Jason Smith | House Ways and Means Chairman
Medicare coverage for novel drugs to treat Alzheimer’s disease will continue to be restricted by the Biden Administration’s Center for Medicare and Medicaid Services (CMS), the agency announced this week, despite numerous bipartisan requests to reconsider. Ways and Means Chairman Jason Smith (R-MO) and Energy and Commerce Chair Cathy McMorris Rodgers (R-WA) issued the following statement condemning the announcement:
“President Biden and Washington Democrats have waged a sustained assault on Medicare, and this week’s decision by CMS is the latest example. Their reckless spending agenda threatens hundreds of billions of dollars in cuts to the program, and now the Biden Administration is doubling down by restricting Medicare coverage of FDA-approved Alzheimer’s treatments. This is an unprecedented overreach by the administration to override its own FDA. It is setting a troubling precedent for a massive health care bureaucracy to restrict coverage to an entire class of drugs, regardless of the potential for life-saving benefits to patients.

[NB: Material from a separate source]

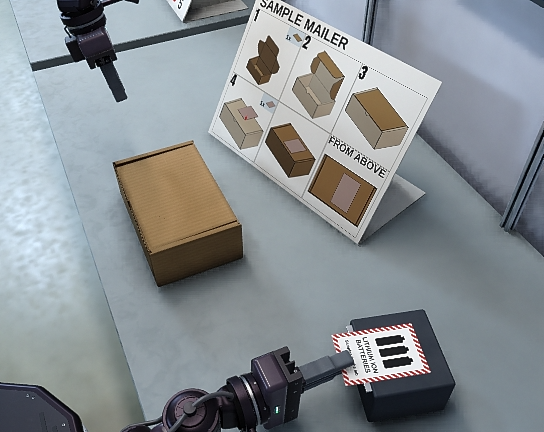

“The Biden Administration’s move to restrict coverage for novel Alzheimer’s drugs will chill innovation in developing new medicines and treatments for patients facing life-threatening illnesses. President Biden owes an explanation to the millions of patients, caregivers, and families praying for breakthrough cures who will now be denied access, and whose Medicare coverage will become less guaranteed.”
BACKGROUND:
- June 2021: FDA approves Biogen’s Aduhelm, the first treatment for Alzheimer’s in nearly 20 years, through its industry gold-standard process.
- April 2022: CMS proposes an unprecedented National Coverage Determination (NCD) for Aduhelm – and all future drugs of the same class – limiting drug access only to Medicare patients enrolled in qualifying clinical trials.
- This limited coverage has a chilling effect on new medicines and treatments – indicating that FDA-approved drugs may not receive insurance coverage under Medicare. In fact, one medical company has already slowed its timeline of its experimental Alzheimer’s drug, which is terrible news for the Alzheimer’s patients and those with other neurological or medical conditions such as Down Syndrome.
- In testimony before a meeting of Ways and Means Republicans following the decision, Duane Schulthess, CEO of Vital Transformation warned that CMS guidance will result in less research in cures for Alzheimer’s: “Alzheimer’s is a very risky investment. So risky, in fact, that its clinical developments have declined by over fifty percent over the last decade. There is half as much Alzheimer’s R&D today than there was a decade ago. […] If the CMS guidance is implemented, the risk reward for investing in new treatments for Alzheimer’s is seriously impaired, and likely no longer viable.”
- February 6, 2023: Representative Darin LaHood (R-IL-16) led a bipartisan letter to Secretary of Health and Human Services Xavier Becerra and the Administrator of the Centers for Medicare and Medicaid Services (CMS) Chiquita Brooks-LaSure urging CMS to expand treatment access for Alzheimer’s patients.